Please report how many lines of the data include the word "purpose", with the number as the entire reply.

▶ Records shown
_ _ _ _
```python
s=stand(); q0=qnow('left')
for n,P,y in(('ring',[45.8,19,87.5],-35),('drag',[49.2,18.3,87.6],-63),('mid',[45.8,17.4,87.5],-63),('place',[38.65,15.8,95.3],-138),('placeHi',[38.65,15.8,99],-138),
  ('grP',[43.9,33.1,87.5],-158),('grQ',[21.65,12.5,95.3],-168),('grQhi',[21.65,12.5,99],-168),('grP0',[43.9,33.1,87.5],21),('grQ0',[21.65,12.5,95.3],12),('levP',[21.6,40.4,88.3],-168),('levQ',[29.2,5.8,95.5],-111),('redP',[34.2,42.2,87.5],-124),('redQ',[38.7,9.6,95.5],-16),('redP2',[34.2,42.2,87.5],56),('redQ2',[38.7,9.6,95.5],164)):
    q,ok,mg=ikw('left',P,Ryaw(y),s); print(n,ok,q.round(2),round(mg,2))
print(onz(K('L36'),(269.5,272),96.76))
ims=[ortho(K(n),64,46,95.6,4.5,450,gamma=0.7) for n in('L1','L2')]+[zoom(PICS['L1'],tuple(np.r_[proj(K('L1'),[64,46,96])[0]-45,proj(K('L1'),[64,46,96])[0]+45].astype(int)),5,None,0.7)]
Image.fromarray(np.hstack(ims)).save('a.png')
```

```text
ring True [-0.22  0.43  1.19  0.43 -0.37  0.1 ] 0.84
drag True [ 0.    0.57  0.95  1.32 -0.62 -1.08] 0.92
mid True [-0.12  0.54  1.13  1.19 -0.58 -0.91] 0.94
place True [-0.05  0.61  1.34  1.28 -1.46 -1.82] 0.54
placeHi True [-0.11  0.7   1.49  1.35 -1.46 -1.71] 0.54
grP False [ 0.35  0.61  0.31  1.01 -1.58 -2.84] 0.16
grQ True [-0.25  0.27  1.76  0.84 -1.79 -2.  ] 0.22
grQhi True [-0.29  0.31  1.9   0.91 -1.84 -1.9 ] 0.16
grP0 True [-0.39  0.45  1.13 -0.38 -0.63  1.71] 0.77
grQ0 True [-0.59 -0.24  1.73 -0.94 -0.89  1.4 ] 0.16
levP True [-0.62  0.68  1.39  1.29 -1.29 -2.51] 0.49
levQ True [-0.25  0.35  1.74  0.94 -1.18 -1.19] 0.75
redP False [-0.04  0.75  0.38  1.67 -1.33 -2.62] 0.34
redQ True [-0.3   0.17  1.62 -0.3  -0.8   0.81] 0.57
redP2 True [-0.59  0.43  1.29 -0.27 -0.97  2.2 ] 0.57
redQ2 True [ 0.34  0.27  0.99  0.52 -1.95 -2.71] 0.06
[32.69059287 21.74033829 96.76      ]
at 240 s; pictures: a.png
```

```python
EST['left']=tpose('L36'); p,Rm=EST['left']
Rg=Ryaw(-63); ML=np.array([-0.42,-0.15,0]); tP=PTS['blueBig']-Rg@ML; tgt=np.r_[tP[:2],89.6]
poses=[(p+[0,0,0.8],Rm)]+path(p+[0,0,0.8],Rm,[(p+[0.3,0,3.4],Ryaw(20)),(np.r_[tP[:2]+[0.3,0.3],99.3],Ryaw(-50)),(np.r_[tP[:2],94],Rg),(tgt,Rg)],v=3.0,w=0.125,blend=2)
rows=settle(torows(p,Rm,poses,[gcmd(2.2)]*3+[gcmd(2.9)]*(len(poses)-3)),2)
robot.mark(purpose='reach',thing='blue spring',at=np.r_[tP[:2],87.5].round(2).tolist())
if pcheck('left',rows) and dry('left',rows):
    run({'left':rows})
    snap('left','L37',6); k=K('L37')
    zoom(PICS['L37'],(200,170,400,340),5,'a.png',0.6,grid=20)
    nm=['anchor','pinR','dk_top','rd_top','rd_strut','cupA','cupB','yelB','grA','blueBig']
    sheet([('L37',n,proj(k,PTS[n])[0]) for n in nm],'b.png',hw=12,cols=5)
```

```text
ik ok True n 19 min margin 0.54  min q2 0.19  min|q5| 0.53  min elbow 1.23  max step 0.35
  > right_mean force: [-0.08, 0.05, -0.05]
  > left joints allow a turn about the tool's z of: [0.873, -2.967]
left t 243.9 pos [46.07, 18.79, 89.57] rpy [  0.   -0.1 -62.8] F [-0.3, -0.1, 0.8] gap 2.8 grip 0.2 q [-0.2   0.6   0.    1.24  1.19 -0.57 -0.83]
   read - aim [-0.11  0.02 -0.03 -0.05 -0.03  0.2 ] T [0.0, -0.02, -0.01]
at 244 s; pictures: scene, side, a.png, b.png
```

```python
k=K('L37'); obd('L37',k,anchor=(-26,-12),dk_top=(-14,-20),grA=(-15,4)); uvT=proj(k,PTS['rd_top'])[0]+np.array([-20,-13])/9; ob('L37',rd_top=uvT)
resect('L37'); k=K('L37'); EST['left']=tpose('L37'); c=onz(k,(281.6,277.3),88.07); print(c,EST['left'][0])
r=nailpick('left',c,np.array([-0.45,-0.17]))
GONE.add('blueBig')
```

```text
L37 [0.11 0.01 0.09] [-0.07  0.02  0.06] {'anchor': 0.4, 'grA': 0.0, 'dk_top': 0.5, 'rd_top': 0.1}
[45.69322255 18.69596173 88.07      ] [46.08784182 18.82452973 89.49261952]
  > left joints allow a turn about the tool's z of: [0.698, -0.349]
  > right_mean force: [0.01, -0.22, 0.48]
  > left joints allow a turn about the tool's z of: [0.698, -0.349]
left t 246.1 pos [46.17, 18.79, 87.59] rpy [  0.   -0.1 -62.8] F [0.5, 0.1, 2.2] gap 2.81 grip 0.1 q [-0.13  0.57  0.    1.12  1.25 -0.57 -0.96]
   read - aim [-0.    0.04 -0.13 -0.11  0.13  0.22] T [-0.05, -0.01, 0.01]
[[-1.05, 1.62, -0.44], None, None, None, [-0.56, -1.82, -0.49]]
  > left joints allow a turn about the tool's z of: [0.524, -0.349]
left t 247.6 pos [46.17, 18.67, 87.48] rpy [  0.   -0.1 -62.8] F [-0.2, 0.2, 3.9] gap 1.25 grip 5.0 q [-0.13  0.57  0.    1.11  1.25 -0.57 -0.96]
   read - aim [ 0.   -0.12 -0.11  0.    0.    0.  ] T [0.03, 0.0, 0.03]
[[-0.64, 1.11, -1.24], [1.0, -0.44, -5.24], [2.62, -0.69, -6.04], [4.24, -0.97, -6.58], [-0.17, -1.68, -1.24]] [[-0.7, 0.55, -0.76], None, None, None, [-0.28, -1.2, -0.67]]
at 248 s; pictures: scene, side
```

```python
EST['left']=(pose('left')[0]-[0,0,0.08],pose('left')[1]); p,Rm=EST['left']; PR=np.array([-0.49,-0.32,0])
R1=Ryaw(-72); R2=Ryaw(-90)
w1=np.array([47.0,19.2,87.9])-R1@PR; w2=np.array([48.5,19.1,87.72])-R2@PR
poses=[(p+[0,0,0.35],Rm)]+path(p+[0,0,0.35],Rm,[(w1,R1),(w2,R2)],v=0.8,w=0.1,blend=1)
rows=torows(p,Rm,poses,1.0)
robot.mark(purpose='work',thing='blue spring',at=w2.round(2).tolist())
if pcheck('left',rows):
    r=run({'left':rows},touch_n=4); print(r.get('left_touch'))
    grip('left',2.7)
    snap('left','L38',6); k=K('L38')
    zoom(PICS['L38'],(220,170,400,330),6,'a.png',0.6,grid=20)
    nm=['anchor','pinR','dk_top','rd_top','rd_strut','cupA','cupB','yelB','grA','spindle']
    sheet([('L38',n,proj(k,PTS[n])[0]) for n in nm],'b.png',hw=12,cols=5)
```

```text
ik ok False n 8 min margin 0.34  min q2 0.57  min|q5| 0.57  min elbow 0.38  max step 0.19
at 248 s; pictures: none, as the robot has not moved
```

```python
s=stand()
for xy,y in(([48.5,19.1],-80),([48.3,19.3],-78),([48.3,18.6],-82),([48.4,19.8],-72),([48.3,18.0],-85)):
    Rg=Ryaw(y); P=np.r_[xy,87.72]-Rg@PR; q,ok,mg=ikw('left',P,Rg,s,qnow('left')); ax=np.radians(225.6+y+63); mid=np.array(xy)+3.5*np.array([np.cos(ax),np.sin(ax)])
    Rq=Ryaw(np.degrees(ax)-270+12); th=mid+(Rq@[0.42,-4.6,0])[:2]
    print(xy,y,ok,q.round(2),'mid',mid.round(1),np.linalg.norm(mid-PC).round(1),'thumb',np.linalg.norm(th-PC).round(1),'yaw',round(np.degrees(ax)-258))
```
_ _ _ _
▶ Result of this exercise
2